Ook in de wiskunde, de meest logisch samenhangende wetenschap, slagen we er niet altijd in om te bewijzen wat we willen bewijzen, en dan hebben we het niet over de gevallen zoals de Riemann-hypothese waar wiskundigen het bewijs maar niet van vinden, maar wel over stellingen (?) waar geen bewijs voor is.

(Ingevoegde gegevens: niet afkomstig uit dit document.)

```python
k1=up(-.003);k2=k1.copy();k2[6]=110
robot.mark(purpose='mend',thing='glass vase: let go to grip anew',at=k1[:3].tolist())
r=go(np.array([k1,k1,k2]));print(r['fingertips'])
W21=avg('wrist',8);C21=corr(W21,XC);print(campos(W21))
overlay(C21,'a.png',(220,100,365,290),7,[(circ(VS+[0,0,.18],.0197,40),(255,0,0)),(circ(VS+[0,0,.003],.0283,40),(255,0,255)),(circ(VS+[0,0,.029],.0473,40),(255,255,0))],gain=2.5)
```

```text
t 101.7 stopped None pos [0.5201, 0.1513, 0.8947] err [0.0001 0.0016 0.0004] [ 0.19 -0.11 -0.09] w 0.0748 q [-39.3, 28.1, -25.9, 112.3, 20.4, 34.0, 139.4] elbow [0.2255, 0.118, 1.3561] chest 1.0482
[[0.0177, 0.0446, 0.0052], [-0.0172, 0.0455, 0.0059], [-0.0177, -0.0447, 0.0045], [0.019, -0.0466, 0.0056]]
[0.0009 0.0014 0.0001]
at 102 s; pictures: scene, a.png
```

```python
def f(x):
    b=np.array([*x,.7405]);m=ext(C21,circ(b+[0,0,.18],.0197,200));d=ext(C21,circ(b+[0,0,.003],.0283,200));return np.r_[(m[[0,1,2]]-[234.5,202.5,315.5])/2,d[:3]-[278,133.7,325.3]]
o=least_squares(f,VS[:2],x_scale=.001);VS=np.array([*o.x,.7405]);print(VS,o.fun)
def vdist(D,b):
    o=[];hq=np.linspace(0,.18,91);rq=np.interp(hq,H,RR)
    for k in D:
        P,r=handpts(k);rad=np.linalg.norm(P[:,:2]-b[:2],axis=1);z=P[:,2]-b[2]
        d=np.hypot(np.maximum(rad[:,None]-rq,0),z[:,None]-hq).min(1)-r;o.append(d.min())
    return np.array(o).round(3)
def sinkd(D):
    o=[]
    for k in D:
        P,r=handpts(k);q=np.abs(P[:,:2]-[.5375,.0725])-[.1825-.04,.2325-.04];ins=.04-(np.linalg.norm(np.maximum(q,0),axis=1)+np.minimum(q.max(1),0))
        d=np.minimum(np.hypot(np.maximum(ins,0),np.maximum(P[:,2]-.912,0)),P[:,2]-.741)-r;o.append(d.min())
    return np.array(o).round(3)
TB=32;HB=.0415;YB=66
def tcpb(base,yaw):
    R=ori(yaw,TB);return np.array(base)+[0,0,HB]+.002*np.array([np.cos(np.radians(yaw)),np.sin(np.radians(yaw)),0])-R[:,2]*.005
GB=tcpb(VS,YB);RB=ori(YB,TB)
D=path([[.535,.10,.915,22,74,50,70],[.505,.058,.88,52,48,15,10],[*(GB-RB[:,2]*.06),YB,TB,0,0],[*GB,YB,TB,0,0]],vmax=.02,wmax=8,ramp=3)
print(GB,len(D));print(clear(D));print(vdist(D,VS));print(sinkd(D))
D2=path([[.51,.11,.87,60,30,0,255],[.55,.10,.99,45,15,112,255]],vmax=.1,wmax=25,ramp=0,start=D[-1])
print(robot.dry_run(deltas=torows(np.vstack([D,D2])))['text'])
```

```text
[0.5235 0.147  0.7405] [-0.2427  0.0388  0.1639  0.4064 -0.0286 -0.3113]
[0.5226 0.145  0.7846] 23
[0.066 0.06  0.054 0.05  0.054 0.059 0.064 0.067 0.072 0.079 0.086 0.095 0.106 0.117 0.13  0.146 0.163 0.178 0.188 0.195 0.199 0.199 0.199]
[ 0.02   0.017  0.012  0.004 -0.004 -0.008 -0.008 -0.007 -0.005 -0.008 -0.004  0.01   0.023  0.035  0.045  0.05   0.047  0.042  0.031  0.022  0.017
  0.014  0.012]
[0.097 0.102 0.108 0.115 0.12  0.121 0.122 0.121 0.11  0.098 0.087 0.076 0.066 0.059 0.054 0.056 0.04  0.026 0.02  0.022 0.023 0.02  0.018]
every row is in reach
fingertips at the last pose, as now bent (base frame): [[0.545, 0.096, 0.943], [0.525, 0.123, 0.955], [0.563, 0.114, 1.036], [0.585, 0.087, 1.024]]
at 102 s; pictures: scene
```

Recent werden we uitgenodigd om een lezing te geven voor Universiteit van Vlaanderen. De titel van onze lezing was Waarom krijg je niet altijd wat je wilt?, en we hadden het dan over situaties in het dagelijkse leven waar je niet altijd krijgt wat je wil en hoe de wiskunde soms kan helpen om dit te verklaren. Maar ook in de wiskunde zelf krijg je niet altijd wat je wil. Het beeld dat we bij de wiskunde hebben van een wetenschap die perfect logisch in elkaar zit en waar het ene naadloos volgt uit het andere, is al meer dan 100 jaar geleden aan flarden geschoten. In het begin van de twintigste eeuw hadden de filosofen en wiskundigen Bertrand Russell en Alfred North Whitehead het idee om de wiskunde from scratch op te bouwen. Ze deden dat in het magnum opus Principia Mathematica. Maar het ging fout, o.a. door wat nu de klassenparadox van Russell wordt genoemd. Wat het probleem precies is, kunnen we uitleggen aan de hand van de volgende analogie.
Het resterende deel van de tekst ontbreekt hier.